Last week, Beale told the Sun-Times that senior aldermen tired of waiting for a clear signal from Lightfoot were taking matters into their own hands.

They’re reorganizing themselves with a tentative lineup that includes Tunney as Finance chairman; Ald. Carrie Austin (34th) retaining the role of Budget Committee chairman; Ald. Michelle Harris (8th) hanging onto the Rules Committee; possibly Ald. Ariel Reboyras (30th) as Zoning Committee chairman, and Beale as chairman of the Committee on Workforce Development and, perhaps, floor leader.

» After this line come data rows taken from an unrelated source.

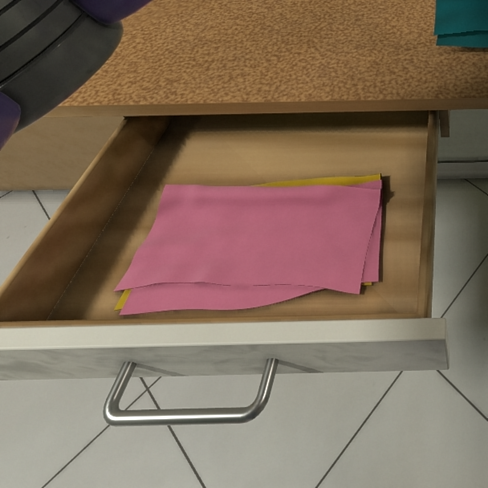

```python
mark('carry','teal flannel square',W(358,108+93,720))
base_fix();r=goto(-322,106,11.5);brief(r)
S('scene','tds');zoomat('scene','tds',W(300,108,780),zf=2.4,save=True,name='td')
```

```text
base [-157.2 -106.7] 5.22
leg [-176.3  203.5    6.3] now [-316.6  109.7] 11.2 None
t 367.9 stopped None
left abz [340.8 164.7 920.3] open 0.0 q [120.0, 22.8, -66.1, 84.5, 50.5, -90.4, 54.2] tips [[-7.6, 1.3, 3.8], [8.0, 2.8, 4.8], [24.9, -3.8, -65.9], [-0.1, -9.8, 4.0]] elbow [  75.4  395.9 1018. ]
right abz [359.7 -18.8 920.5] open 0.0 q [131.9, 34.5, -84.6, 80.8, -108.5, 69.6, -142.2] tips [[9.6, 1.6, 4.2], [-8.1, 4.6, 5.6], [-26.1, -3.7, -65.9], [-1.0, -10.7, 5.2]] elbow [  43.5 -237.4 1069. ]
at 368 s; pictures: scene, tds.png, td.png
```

If Lightfoot is the least bit concerned about a City Council rebellion, she didn’t show it Tuesday.

“There’s only one alderman I know of who’s actually put that out there. He has big ideas about what he should be doing, which don’t meet up with my view. And they certainly don’t meet up with what I’ve heard from his colleagues,” she said of Beale.

“Other ones, who have been less willing to put their names behind their statements, represent the status-quo. They’re old-school aldermen who want me to just fall in lock-step with what’s been done forever and keep them and perpetuate their power. And that’s not what I’m gonna do. They’re unhappy because change is coming and they’re not going to be able to have absolute dominion over a fiefdom, which is offensive to any notions of good government.”